My Dad’s birthday was last weekend, and my sisters all pitched in to buy him an “American Girl” Barnes & Noble gift card, because darned if they weren't all out of the ones with the assault rifles and the NRA logo on them. But I went my own way and gave him a Watersmeet Nimrods T-shirt to wear the next time he visits Upper Michigan. Because I am by far the coolest.
While we were at my parents’ house for the birthday festivities, somebody found a drawer full of old photos of the DemiGoddesses from back when they were all little and cuddly and adorable (sniffle), and from the family trip we all took to England and France in the spring of 1999. I found one of those so particularly horrifying that I had to ask out loud, “Who’s the cow on the left? MOOOOOOOO!”
Of course, the cow was ME.
And that photo was taken three years before my Great Weight Loss of ’03, when one of the inspiration tools I relied on to keep me motivated was another photo, a black and white shot taken by my cousin Tiffany at Christmas 2002, of me sitting on a couch with some other family members. Or, more accurately, me taking up waaaaaaaay more than my fair share of the real estate on that couch. Ouch.
Remembering that photo reminded me that it’s Christmas time once again, and how nice it is to be so very toned and HEALTHY these days. Except for, um, those cookies with the pound and a half of butter in them that are all over my dining room table. The ones that I nibble on every time I pass through that room (many, many times a day). And except that my exercise bike has pretty much served as a coat rack for the past several weeks, and my hand weights are buried somewhere behind the gifts under the Christmas tree.
If I don’t get my act together, by next year I’ll be right back in bovine-land, so I resolved that as soon as the holidays are over, I will consume nothing but water and the occasional cup of hot tea for the entire month of January.

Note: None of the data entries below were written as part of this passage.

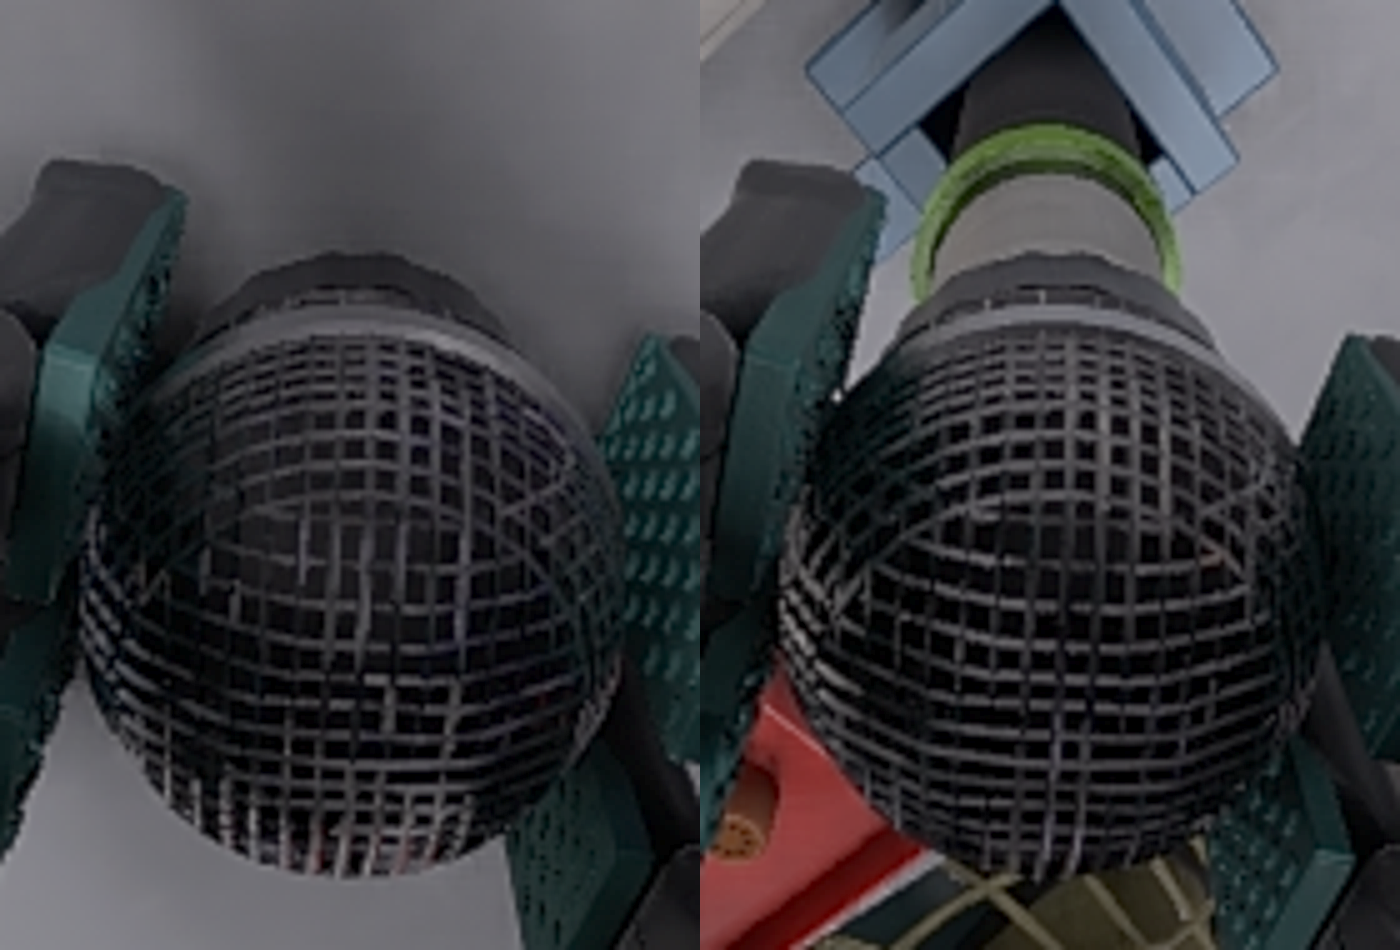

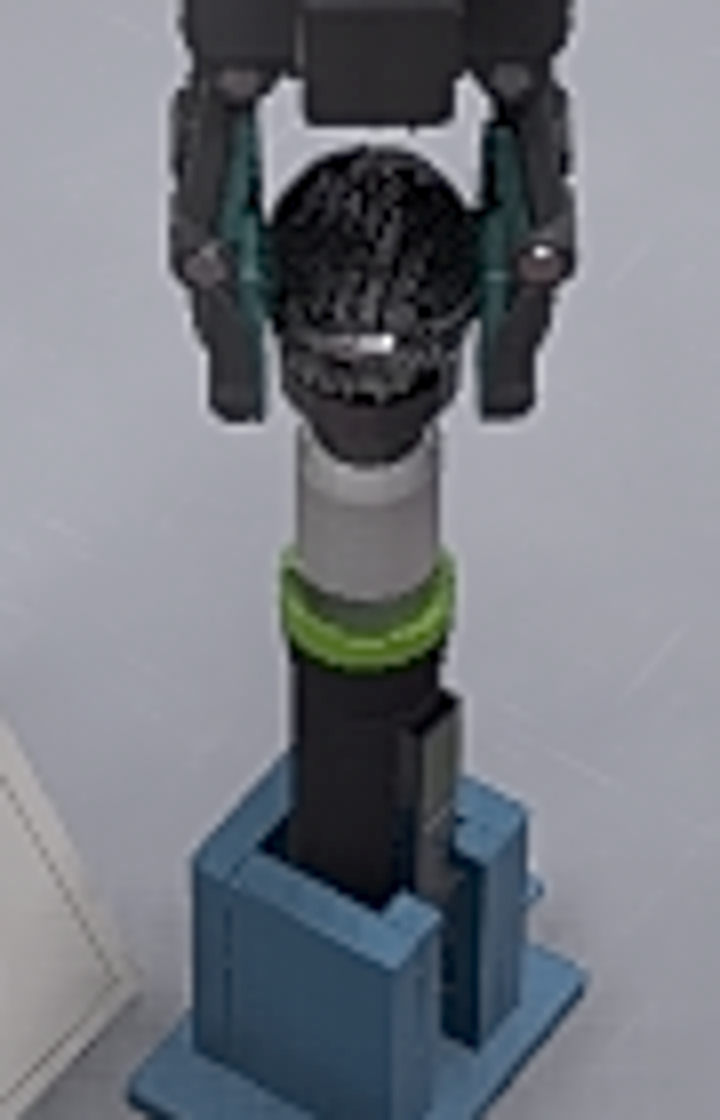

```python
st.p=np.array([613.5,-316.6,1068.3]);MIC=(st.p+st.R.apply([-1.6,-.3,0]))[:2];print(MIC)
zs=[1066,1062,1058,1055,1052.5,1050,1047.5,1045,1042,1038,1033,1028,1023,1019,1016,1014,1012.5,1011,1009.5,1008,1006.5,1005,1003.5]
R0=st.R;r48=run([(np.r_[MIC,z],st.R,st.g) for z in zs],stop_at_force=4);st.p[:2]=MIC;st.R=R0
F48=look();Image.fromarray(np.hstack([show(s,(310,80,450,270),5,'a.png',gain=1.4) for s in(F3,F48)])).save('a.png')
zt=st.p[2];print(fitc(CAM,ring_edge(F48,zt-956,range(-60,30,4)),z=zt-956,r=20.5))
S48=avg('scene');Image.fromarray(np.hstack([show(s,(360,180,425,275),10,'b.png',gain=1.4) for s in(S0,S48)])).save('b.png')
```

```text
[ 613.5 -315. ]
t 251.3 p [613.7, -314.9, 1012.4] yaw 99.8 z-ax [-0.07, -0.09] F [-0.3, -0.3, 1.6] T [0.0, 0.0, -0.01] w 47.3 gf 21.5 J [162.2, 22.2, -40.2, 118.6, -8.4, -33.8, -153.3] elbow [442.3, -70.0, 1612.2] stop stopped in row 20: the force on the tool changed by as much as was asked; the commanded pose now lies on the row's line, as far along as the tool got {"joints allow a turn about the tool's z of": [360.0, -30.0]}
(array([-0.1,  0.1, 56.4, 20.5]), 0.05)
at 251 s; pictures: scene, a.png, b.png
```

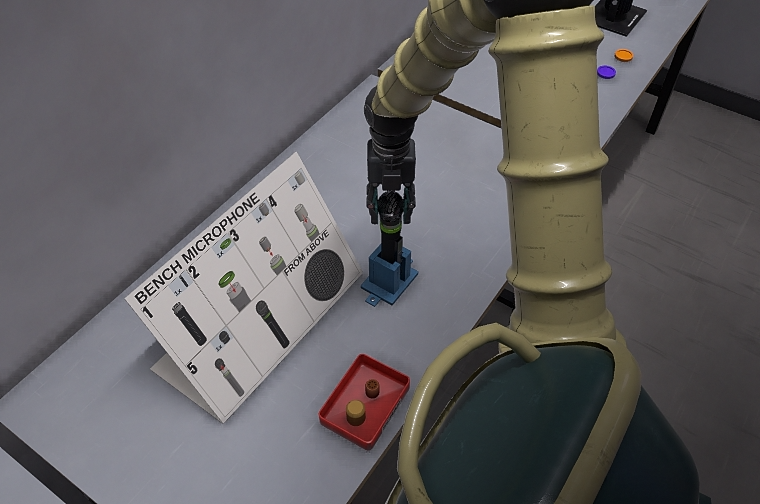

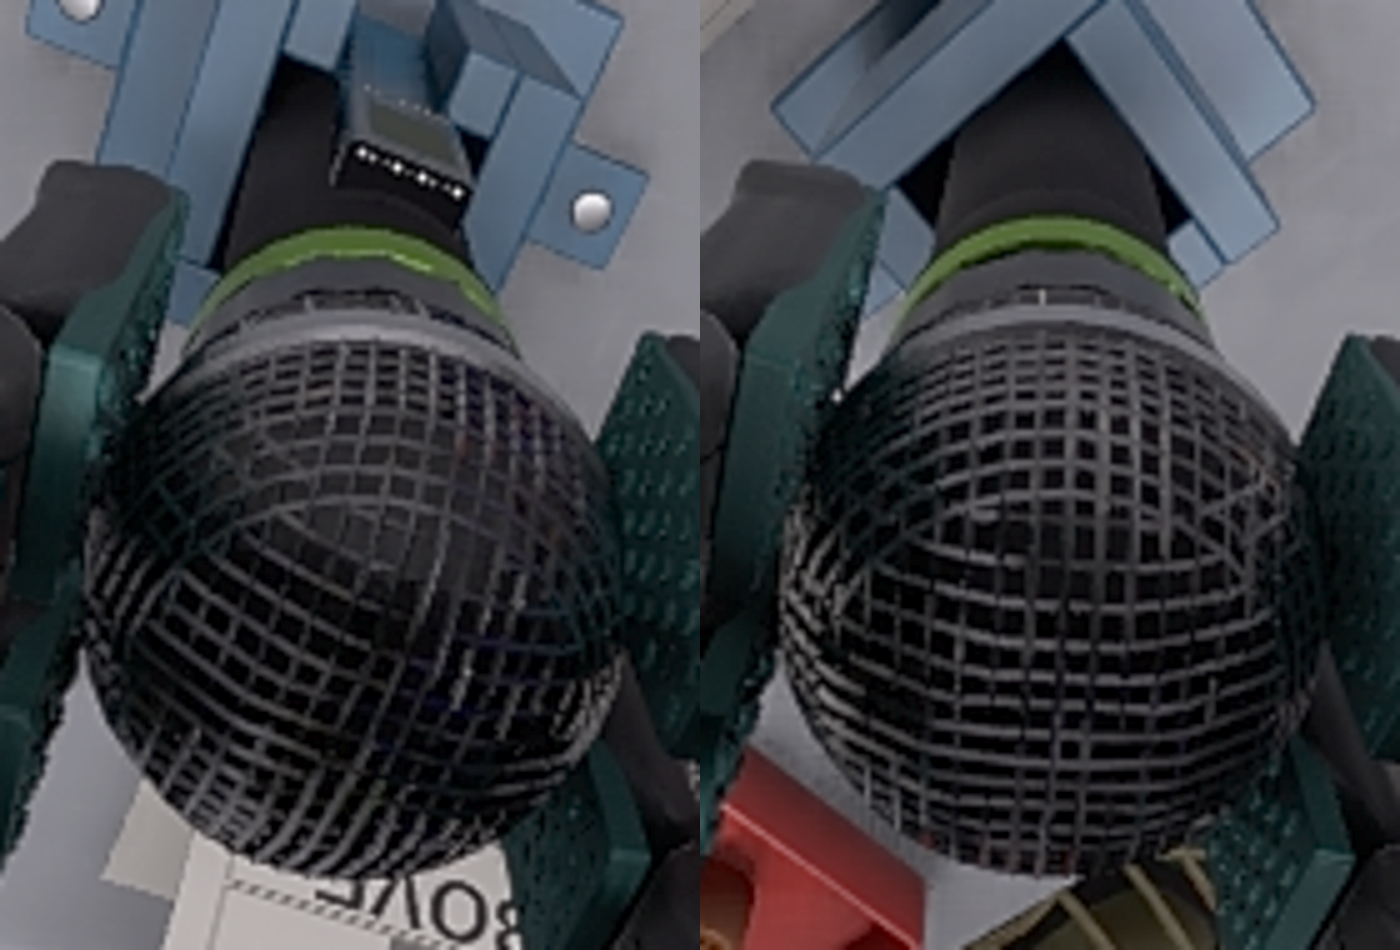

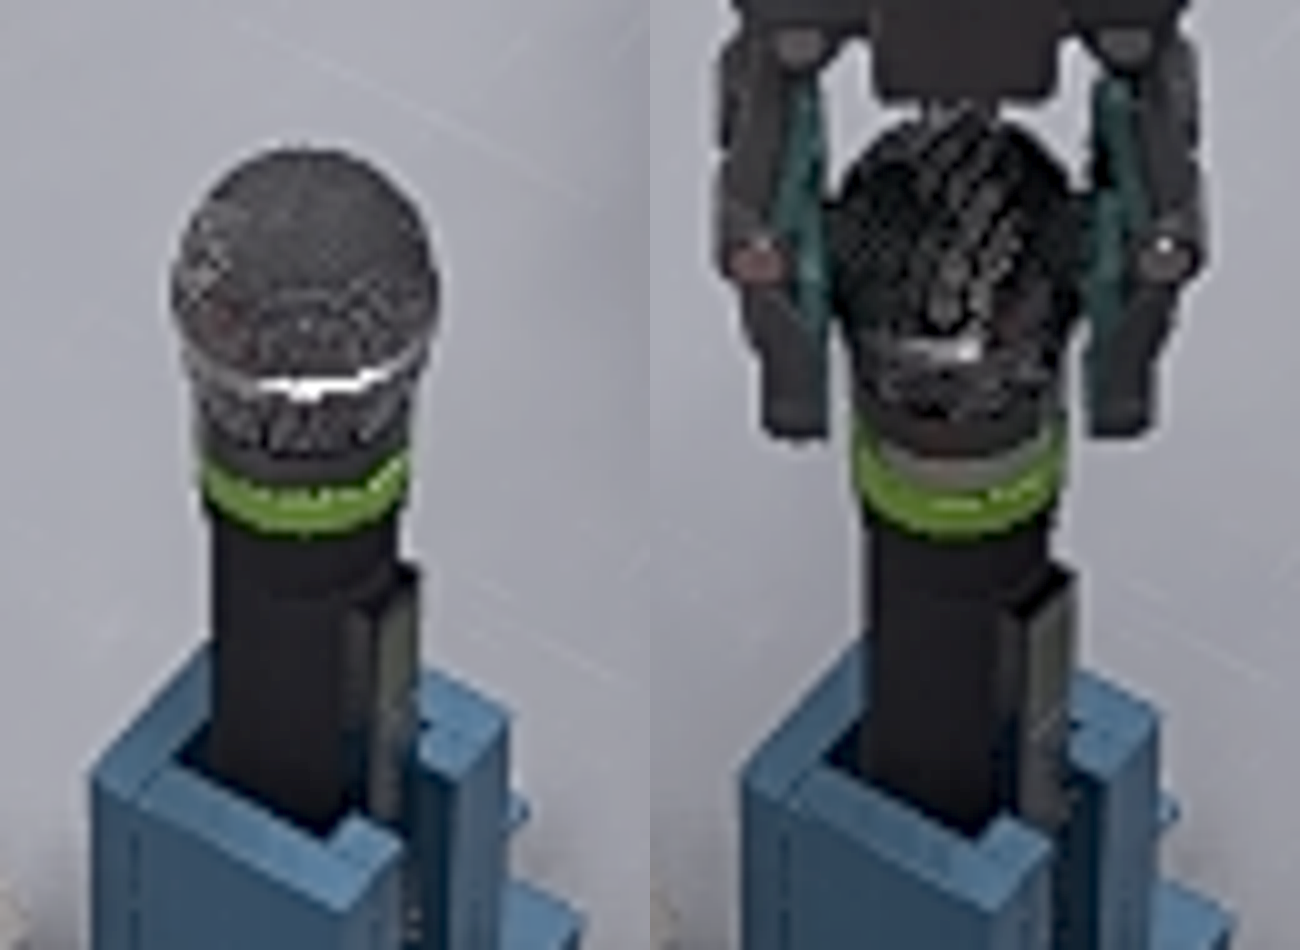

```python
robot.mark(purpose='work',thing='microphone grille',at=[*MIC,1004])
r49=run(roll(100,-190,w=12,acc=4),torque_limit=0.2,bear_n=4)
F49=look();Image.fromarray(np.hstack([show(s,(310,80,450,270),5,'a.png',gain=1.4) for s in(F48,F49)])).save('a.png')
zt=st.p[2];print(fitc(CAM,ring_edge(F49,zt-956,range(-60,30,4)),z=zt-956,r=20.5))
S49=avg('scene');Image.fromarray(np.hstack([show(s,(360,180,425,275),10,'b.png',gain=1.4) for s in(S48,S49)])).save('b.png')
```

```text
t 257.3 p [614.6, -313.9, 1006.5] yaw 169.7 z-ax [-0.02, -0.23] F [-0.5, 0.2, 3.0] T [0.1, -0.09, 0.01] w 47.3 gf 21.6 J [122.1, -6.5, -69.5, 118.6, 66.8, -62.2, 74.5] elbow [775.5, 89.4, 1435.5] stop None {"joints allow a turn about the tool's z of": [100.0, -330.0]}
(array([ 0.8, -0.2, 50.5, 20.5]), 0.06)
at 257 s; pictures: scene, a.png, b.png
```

Later that night, we all gathered ‘round the TV to watch the Survivor finale, which reminded me that there is no way I will ever hold to my resolution, because unlike Yul and Ozzie and Becky, I am not a Goddess who can function for any length of time without food. And while Yul without a shirt makes excellent eye candy:
...one cannot live on washboard abs alone. In fact, as my children will tell you, when my blood sugar starts to get low, I become one ornery Goddess.
My sister Meghan is exactly the same way, and we agreed that neither one of us would ever last a day on Survivor, unless they changed the ultimate goal of the game from being the last one voted out to being the first person to hack all the other contestants to bits with a machete. Then we would totally win.